Una noche, después de otra cena caótica en casa —Lucía gritando porque no quería cenar, Ana justificando cada berrinche— Sergio explotó:

—Ana, ¿no crees que deberíamos dejar a Lucía jugar sola un rato? Así podemos hablar los adultos.

El silencio fue brutal. Ana me miró como si la hubiera traicionado. Yo sentí una punzada de culpa y otra de alivio. Por fin alguien decía en voz alta lo que yo llevaba meses sintiendo.

—¿Te molesta mi hija? —preguntó Ana con voz fría.
—No es eso… —intenté explicar—. Es solo que echo de menos nuestras charlas. Siento que ya no hablamos de nada más.

Ana se levantó bruscamente y empezó a recoger las cosas de Lucía.
—Si os molesta mi hija, nos vamos. No quiero estar donde no somos bienvenidas.

Esa noche no dormí. Sergio intentó consolarme:
—No eres mala amiga por querer tu espacio. Ana tiene que entender que no todo puede girar en torno a Lucía.

Pero yo solo podía pensar en los años compartidos: los veranos en Cádiz, las tardes de cine, las confidencias sobre nuestros padres y nuestros miedos. ¿Cómo podía haberse roto todo tan rápido?

Pasaron semanas sin saber nada de Ana. Yo la llamaba y no contestaba. Le escribía mensajes y solo recibía respuestas secas: “Estamos bien”. Empecé a obsesionarme con lo que había hecho mal. ¿Era yo egoísta? ¿No entendía lo suficiente lo que significa ser madre?

Un día me crucé con su hermana, Carmen, en el supermercado.
—Ana está muy dolida —me dijo—. Dice que la habéis juzgado por querer estar con su hija.
—Solo queríamos recuperar un poco nuestra amistad —le respondí casi llorando—. Siento que la he perdido para siempre.

Carmen suspiró:
—Ana siempre ha sido intensa… Pero ahora vive solo para Lucía. No sale con nadie más. Ni siquiera viene a las comidas familiares si no puede llevarla.

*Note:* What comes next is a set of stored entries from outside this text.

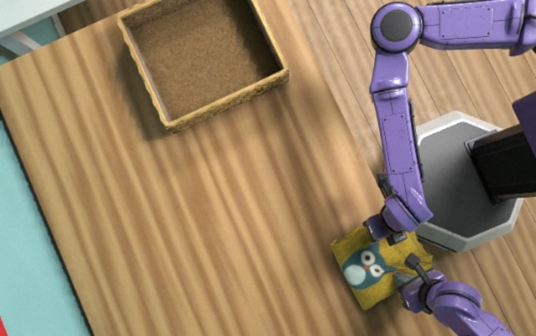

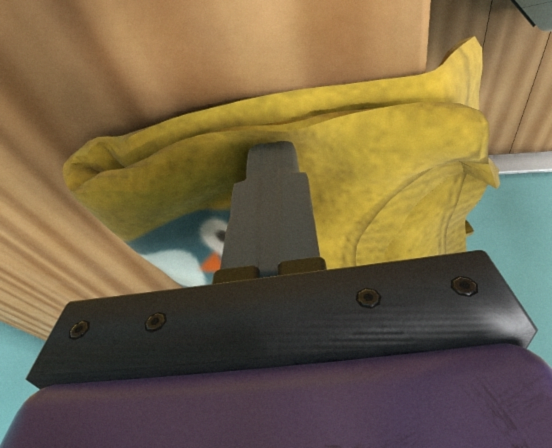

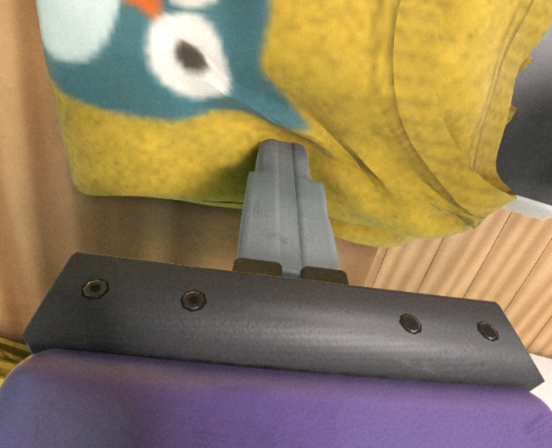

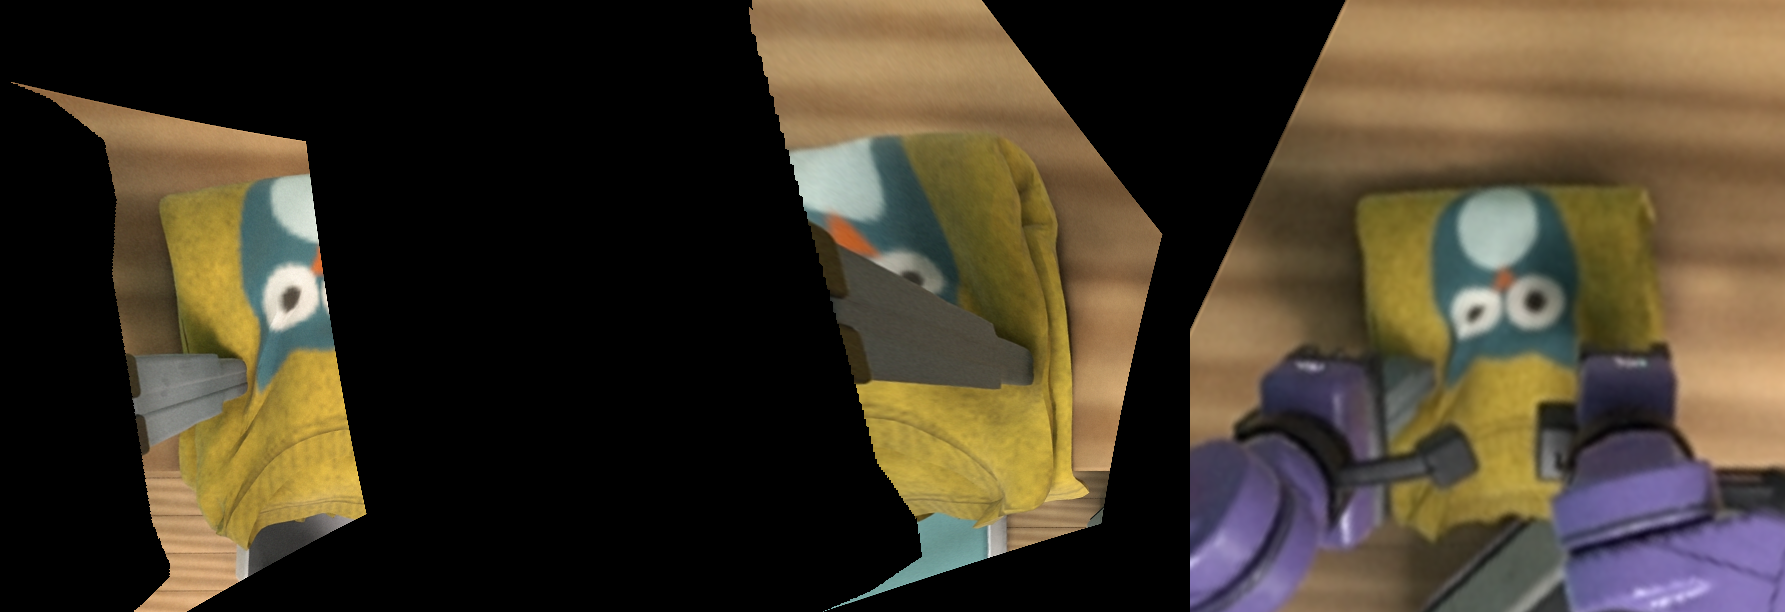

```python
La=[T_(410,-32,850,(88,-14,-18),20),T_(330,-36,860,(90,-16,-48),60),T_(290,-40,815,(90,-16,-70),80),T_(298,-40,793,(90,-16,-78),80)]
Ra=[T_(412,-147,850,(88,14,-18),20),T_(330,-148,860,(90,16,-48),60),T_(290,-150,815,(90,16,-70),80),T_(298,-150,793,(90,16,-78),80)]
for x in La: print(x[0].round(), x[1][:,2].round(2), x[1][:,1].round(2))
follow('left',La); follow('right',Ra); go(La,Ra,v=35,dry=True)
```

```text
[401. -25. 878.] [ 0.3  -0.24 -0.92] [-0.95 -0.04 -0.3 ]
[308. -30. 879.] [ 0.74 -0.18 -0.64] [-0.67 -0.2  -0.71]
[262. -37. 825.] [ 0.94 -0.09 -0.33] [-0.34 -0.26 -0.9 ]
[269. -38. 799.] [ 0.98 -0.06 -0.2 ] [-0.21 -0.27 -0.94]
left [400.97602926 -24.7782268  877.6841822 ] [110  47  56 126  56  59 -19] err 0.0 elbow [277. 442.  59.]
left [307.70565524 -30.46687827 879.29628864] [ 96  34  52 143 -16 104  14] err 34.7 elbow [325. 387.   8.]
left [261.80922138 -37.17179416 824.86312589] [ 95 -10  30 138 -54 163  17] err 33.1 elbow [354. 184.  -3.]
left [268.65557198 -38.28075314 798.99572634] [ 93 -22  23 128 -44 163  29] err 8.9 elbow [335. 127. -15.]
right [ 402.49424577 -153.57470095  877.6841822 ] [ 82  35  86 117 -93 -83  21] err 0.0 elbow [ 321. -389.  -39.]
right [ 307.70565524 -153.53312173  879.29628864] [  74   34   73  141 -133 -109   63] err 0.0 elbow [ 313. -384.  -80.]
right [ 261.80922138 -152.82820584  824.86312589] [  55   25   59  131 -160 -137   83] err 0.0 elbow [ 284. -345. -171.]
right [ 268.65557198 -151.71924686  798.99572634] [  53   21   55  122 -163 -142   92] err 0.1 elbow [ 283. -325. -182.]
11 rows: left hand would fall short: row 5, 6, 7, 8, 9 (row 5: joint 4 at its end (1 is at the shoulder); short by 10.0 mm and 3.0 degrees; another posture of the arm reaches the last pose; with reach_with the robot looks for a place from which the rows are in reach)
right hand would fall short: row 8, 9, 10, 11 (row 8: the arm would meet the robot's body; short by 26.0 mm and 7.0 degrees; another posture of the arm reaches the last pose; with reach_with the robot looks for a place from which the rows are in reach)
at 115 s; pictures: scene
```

Me fui a casa con una mezcla de rabia y tristeza. ¿Dónde estaba la Ana que conocí? ¿La mujer divertida, apasionada por su trabajo en la editorial, la amiga leal?

Un mes después recibí un mensaje inesperado:
“¿Podemos hablar? Estoy en el parque con Lucía”.

Fui temblando. Cuando llegué, Ana estaba sentada en un banco, ojerosa y con el pelo recogido deprisa. Lucía jugaba sola en el arenero.

—Siento cómo reaccioné —me dijo Ana sin mirarme—. Es que… desde que nació Lucía siento que si no estoy pendiente de ella todo el tiempo, algo malo va a pasar. Me da miedo perderla… o perderme yo.

Me senté a su lado y le cogí la mano.
—Te echo de menos —le dije—. Pero también echo de menos a la Ana que era mi amiga, no solo la madre de Lucía.

Ana rompió a llorar.
—No sé cómo volver a ser esa persona —sollozó—. Todo el mundo espera que sea la madre perfecta… Y yo solo quiero sentirme yo otra vez.

Nos abrazamos largo rato mientras Lucía nos miraba desde lejos con curiosidad.

Desde entonces hemos intentado reconstruir nuestra amistad poco a poco. Hay días mejores y días peores. A veces siento que nunca volverá a ser igual; otras veces creo que estamos aprendiendo a conocernos de nuevo.

Ahora me pregunto: ¿Hasta dónde puede llegar el amor de una madre sin perderse a sí misma? ¿Y cuánto puede soportar una amistad antes de romperse para siempre? ¿Vosotros qué pensáis?